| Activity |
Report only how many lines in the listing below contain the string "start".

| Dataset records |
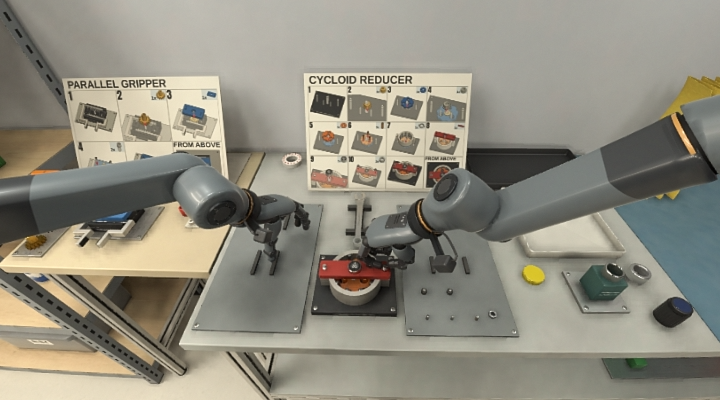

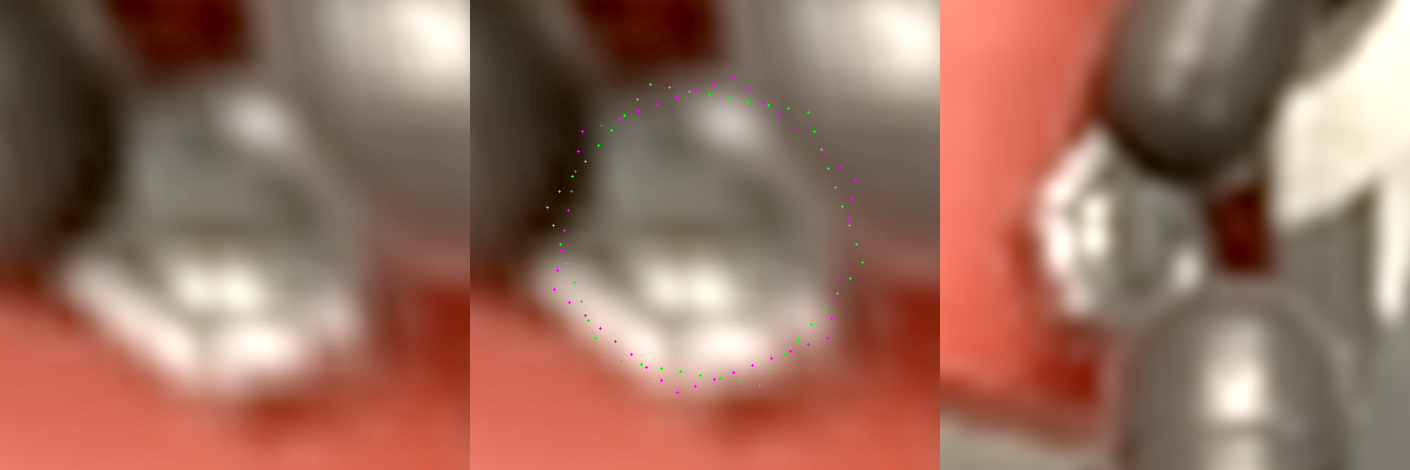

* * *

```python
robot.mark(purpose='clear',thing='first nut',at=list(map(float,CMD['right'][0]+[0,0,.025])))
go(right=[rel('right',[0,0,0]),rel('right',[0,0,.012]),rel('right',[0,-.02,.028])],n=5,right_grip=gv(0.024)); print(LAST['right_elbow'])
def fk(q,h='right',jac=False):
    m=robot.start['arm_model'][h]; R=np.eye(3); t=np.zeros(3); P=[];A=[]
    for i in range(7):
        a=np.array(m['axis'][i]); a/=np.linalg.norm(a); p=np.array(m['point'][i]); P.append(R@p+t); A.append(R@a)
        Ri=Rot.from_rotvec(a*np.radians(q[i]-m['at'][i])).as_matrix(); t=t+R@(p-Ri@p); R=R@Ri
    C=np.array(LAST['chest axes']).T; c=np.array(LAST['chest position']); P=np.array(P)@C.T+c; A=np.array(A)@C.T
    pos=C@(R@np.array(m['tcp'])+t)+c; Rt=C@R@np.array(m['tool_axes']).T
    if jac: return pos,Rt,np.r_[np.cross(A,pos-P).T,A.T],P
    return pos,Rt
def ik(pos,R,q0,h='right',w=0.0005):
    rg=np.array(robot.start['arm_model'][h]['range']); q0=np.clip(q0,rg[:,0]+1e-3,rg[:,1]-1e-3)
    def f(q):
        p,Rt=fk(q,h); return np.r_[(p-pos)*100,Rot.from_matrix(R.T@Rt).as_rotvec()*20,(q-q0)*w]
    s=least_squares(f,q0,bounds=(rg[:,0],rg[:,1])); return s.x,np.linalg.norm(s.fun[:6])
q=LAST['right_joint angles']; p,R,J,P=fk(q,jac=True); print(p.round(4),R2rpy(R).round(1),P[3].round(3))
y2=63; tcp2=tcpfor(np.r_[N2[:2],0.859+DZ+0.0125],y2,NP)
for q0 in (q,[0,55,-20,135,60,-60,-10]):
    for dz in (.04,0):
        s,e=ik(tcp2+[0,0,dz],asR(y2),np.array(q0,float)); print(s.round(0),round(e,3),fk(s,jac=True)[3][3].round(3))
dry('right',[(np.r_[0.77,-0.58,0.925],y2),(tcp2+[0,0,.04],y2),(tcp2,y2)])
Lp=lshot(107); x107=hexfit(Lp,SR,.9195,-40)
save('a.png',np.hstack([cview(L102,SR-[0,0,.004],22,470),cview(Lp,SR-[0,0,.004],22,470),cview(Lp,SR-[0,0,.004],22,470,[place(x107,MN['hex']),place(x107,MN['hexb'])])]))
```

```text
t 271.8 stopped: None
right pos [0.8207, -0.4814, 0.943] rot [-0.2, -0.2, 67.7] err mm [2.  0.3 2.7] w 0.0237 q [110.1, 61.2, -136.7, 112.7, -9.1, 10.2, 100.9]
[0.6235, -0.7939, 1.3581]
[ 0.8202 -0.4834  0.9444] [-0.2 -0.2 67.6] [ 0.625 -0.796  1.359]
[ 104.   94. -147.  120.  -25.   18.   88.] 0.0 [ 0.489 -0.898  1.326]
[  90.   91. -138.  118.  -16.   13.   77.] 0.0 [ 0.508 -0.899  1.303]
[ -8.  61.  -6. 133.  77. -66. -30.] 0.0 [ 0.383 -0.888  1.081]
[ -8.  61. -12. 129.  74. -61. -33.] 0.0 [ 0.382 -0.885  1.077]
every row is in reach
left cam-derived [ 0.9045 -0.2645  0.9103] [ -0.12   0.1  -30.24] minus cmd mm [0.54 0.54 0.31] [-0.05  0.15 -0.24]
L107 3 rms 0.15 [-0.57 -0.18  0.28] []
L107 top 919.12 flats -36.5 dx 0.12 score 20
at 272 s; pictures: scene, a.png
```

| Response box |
2